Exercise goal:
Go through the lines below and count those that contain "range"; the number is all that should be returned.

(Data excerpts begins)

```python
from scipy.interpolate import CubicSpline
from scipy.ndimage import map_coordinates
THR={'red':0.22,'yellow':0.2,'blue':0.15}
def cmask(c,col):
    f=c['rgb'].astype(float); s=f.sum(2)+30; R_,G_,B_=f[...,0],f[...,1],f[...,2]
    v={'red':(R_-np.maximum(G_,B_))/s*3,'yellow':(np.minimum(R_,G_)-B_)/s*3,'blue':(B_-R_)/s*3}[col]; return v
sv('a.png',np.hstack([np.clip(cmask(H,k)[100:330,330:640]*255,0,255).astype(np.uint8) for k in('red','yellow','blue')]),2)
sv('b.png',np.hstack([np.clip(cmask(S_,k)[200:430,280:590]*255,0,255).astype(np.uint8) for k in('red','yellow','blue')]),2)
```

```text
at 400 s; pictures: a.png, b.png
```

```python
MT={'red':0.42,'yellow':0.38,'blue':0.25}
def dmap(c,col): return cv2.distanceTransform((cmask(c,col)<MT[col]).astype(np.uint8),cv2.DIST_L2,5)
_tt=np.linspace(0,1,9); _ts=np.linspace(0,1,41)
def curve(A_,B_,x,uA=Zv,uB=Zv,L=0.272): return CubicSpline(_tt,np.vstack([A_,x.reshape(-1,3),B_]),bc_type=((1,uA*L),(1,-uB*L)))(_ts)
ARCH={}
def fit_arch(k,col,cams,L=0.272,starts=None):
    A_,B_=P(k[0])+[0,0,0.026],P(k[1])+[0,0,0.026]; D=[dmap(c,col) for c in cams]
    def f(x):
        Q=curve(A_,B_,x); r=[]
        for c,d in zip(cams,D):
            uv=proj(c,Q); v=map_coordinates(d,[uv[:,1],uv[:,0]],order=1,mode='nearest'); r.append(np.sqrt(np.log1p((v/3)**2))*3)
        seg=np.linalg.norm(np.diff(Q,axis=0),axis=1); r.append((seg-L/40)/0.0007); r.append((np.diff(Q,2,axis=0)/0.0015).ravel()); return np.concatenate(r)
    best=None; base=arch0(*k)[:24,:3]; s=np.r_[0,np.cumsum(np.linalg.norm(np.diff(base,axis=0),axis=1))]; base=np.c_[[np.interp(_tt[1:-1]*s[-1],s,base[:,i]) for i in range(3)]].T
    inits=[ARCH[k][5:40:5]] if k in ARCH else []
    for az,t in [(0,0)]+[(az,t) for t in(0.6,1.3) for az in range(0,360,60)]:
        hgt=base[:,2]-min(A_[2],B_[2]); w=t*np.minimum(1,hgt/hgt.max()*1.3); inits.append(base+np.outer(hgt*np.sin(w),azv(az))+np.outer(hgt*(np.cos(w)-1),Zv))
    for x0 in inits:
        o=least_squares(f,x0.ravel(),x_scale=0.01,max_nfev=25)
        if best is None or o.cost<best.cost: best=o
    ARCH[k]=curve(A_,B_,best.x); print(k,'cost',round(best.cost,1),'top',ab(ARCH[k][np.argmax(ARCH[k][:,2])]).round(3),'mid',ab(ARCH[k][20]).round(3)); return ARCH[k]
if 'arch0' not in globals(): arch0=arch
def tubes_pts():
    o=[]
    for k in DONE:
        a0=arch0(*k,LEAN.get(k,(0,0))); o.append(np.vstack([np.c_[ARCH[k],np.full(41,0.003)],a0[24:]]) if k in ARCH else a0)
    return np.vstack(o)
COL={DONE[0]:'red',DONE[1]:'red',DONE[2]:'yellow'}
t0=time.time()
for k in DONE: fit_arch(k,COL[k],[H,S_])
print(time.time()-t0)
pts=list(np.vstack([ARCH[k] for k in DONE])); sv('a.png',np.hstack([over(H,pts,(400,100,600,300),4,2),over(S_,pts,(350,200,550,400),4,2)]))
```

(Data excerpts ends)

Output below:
2